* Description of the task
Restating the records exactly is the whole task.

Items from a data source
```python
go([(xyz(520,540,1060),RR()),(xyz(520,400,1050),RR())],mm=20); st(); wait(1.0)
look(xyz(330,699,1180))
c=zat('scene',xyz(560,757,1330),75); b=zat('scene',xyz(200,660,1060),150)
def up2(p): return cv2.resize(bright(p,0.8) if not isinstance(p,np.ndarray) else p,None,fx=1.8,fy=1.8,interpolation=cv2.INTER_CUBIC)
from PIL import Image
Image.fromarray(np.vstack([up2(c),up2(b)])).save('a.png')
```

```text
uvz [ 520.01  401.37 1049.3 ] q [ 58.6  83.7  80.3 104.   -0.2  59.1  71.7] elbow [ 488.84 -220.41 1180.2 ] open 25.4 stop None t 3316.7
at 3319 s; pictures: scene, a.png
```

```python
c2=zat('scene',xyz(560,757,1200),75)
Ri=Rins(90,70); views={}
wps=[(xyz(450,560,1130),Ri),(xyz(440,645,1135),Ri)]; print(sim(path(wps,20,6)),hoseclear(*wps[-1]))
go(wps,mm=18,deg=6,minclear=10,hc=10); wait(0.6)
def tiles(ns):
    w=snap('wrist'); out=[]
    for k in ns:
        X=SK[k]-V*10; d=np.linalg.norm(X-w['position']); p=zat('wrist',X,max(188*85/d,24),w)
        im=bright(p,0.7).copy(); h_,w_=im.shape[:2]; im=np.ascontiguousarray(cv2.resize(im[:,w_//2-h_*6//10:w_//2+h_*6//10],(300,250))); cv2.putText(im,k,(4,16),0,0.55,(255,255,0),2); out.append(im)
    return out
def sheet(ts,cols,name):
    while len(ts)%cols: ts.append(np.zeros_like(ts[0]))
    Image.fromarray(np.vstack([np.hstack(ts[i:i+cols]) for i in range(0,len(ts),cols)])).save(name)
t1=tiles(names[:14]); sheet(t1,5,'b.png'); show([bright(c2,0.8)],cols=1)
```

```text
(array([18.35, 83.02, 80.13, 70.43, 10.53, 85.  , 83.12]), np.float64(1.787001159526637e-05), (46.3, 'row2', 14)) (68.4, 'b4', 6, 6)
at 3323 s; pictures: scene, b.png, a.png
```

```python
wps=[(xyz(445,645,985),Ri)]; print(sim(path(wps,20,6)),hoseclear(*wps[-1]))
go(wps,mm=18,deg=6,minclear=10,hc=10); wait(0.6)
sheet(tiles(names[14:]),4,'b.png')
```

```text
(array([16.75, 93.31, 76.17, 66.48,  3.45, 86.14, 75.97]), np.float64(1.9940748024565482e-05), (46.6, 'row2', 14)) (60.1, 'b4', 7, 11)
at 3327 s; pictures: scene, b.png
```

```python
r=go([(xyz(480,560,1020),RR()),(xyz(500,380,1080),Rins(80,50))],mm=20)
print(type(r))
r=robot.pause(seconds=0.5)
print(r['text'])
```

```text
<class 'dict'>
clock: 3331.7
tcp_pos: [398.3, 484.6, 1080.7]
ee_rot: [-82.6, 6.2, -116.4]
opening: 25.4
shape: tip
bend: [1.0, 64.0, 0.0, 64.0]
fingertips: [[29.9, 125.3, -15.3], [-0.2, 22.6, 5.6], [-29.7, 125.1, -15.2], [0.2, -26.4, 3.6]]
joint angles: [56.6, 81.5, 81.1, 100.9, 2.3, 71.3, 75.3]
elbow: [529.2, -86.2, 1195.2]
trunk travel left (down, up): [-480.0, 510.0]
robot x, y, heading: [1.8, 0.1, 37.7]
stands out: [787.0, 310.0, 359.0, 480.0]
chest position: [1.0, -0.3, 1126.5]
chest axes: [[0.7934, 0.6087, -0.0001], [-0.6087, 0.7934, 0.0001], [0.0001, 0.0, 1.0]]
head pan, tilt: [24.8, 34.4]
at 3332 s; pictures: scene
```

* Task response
```python
go([(xyz(520,540,1060),RR()),(xyz(520,400,1050),RR())],mm=20); st(); wait(1.0)
look(xyz(330,699,1180))
c=zat('scene',xyz(560,757,1330),75); b=zat('scene',xyz(200,660,1060),150)
def up2(p): return cv2.resize(bright(p,0.8) if not isinstance(p,np.ndarray) else p,None,fx=1.8,fy=1.8,interpolation=cv2.INTER_CUBIC)
from PIL import Image
Image.fromarray(np.vstack([up2(c),up2(b)])).save('a.png')
```

```text
uvz [ 520.01  401.37 1049.3 ] q [ 58.6  83.7  80.3 104.   -0.2  59.1  71.7] elbow [ 488.84 -220.41 1180.2 ] open 25.4 stop None t 3316.7
at 3319 s; pictures: scene, a.png
```

```python
c2=zat('scene',xyz(560,757,1200),75)
Ri=Rins(90,70); views={}
wps=[(xyz(450,560,1130),Ri),(xyz(440,645,1135),Ri)]; print(sim(path(wps,20,6)),hoseclear(*wps[-1]))
go(wps,mm=18,deg=6,minclear=10,hc=10); wait(0.6)
def tiles(ns):
    w=snap('wrist'); out=[]
    for k in ns:
        X=SK[k]-V*10; d=np.linalg.norm(X-w['position']); p=zat('wrist',X,max(188*85/d,24),w)
        im=bright(p,0.7).copy(); h_,w_=im.shape[:2]; im=np.ascontiguousarray(cv2.resize(im[:,w_//2-h_*6//10:w_//2+h_*6//10],(300,250))); cv2.putText(im,k,(4,16),0,0.55,(255,255,0),2); out.append(im)
    return out
def sheet(ts,cols,name):
    while len(ts)%cols: ts.append(np.zeros_like(ts[0]))
    Image.fromarray(np.vstack([np.hstack(ts[i:i+cols]) for i in range(0,len(ts),cols)])).save(name)
t1=tiles(names[:14]); sheet(t1,5,'b.png'); show([bright(c2,0.8)],cols=1)
```

```text
(array([18.35, 83.02, 80.13, 70.43, 10.53, 85.  , 83.12]), np.float64(1.787001159526637e-05), (46.3, 'row2', 14)) (68.4, 'b4', 6, 6)
at 3323 s; pictures: scene, b.png, a.png
```

```python
wps=[(xyz(445,645,985),Ri)]; print(sim(path(wps,20,6)),hoseclear(*wps[-1]))
go(wps,mm=18,deg=6,minclear=10,hc=10); wait(0.6)
sheet(tiles(names[14:]),4,'b.png')
```

```text
(array([16.75, 93.31, 76.17, 66.48,  3.45, 86.14, 75.97]), np.float64(1.9940748024565482e-05), (46.6, 'row2', 14)) (60.1, 'b4', 7, 11)
at 3327 s; pictures: scene, b.png
```

```python
r=go([(xyz(480,560,1020),RR()),(xyz(500,380,1080),Rins(80,50))],mm=20)
print(type(r))
r=robot.pause(seconds=0.5)
print(r['text'])
```

```text
<class 'dict'>
clock: 3331.7
tcp_pos: [398.3, 484.6, 1080.7]
ee_rot: [-82.6, 6.2, -116.4]
opening: 25.4
shape: tip
bend: [1.0, 64.0, 0.0, 64.0]
fingertips: [[29.9, 125.3, -15.3], [-0.2, 22.6, 5.6], [-29.7, 125.1, -15.2], [0.2, -26.4, 3.6]]
joint angles: [56.6, 81.5, 81.1, 100.9, 2.3, 71.3, 75.3]
elbow: [529.2, -86.2, 1195.2]
trunk travel left (down, up): [-480.0, 510.0]
robot x, y, heading: [1.8, 0.1, 37.7]
stands out: [787.0, 310.0, 359.0, 480.0]
chest position: [1.0, -0.3, 1126.5]
chest axes: [[0.7934, 0.6087, -0.0001], [-0.6087, 0.7934, 0.0001], [0.0001, 0.0, 1.0]]
head pan, tilt: [24.8, 34.4]
at 3332 s; pictures: scene
```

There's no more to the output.